There is growing evidence, however, that too much pain can cause damage and even death. When pain is controlled, medications for the underlying disease or disorder tend to work better. Opioid analgesia is one of the most prolife therapies that we have to offer patients with cancer pain, and there is no reason to think that patients with other diseases are any less deserving of relief or that their pain is any less amenable to treatment. Although there is currently no ideal analgesic for chronic pain, medications that act on µ-opioid receptors are the closest thing that we have.


Assessment of Pain

One of the main problems in assessing patients with chronic pain is that the physical examination and laboratory tests often do not provide the information necessary to gauge severity and assess outcomes. Various survey instruments and visual analogue scales that allow precise measurements of pain are available but used only rarely. Pain is generally assessed indirectly, which why it is so important to listen to--and believe--patients when they say that they are in pain.

Some physicians apparently have difficulty with that. Many of my patients with chronic pain have been refused treatment by previous caregivers who apparently believed that their pain was not real. Even after undergoing painful procedures and surgeries that failed to bring relief, some of these patients were labeled as drug-seekers when they continued to ask for help. They had to contend not only with the pain but also with feelings of frustration, isolation, and abandonment by those on whom they had most relied.

In some cases, physicians may be well informed about pain mechanisms but lack an organized approach to the individual assessment of pain. A comprehensive evaluation of patients with chronic pain syndromes can be time-consuming and often requires more data than can be obtained in a few brief clinic visits. I have found the following operational format to be particularly useful, both in gauging the severity of pain and in determining the degree of disability:

1) The patient's perception. Asking the patient to keep a pain diary that includes numerical scales can help to objectify the pain. If it is understood that the physician will review the diary carefully, the patient will not have to act out a month's worth of pain at every appointment. The diary can also be an important aid in identifying exacerbating or ameliorating factors and developing more effective strategies to cope with the pain such as behavioral changes or the preemptive use of analgesics in certain situations.

2) The patient's emotional state and somatic preoccupation. This relates to the degree to which the patient remains focused on bodily symptoms to the exclusion of other issues and often can be best assessed by interviewing a close family member.

3) Functional status at home. The first things that many patients in pain stop doing are usually non-work-related activities such as going out with family and friends, attending church, or engaging in hobbies. Some patients continue to report pain or discomfort even though their condition has improved. By keeping track of daily activities, both patient and physician have some measure of how disabling the pain actually is.

4) Functional status at work. The number of work days missed and the specific work activities curtailed because of pain are also useful indices of pain severity. Since these variables can be expected to change with analgesic treatment, they provide a way to gauge the patient's response to different therapies.

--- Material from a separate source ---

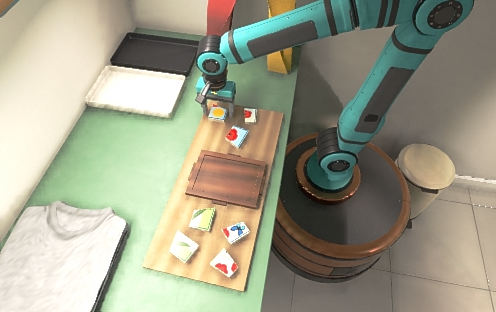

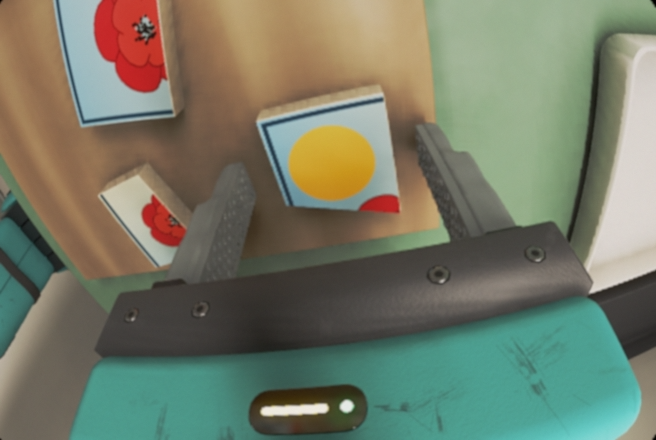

5) Use of analgesic medications. If the patient is given an adequate supply of effective short-acting rescue medications and told to take them as needed, the number consumed can be a measure of pain. It can also be a way to assess whether the patient is benefiting from other medications or nonpharmacologic treatments. The physician should make it plain that the other treatments are not designed to get the patient to stop using the pain medication but to stop needing it.


Setting Goals of Treatment

It is important that the physician and patient collaborate in developing the goals to guide treatment and the means to assess progress. In many cases, there is no realistic hope of cure, and patients must come to terms with the fact that treatment will probably continue for a long time. At first, the goals may be as simple as sleeping through the night, but as the patient's condition improves, more ambitious goals, such as returning to work or participating in recreational activities, may be attainable. In addition to reviewing the patient's diary and keeping track of the various functional indicators, the physician must take the time to discuss the patient's personal goals--what he or she has been missing because of pain and most wants to be restored.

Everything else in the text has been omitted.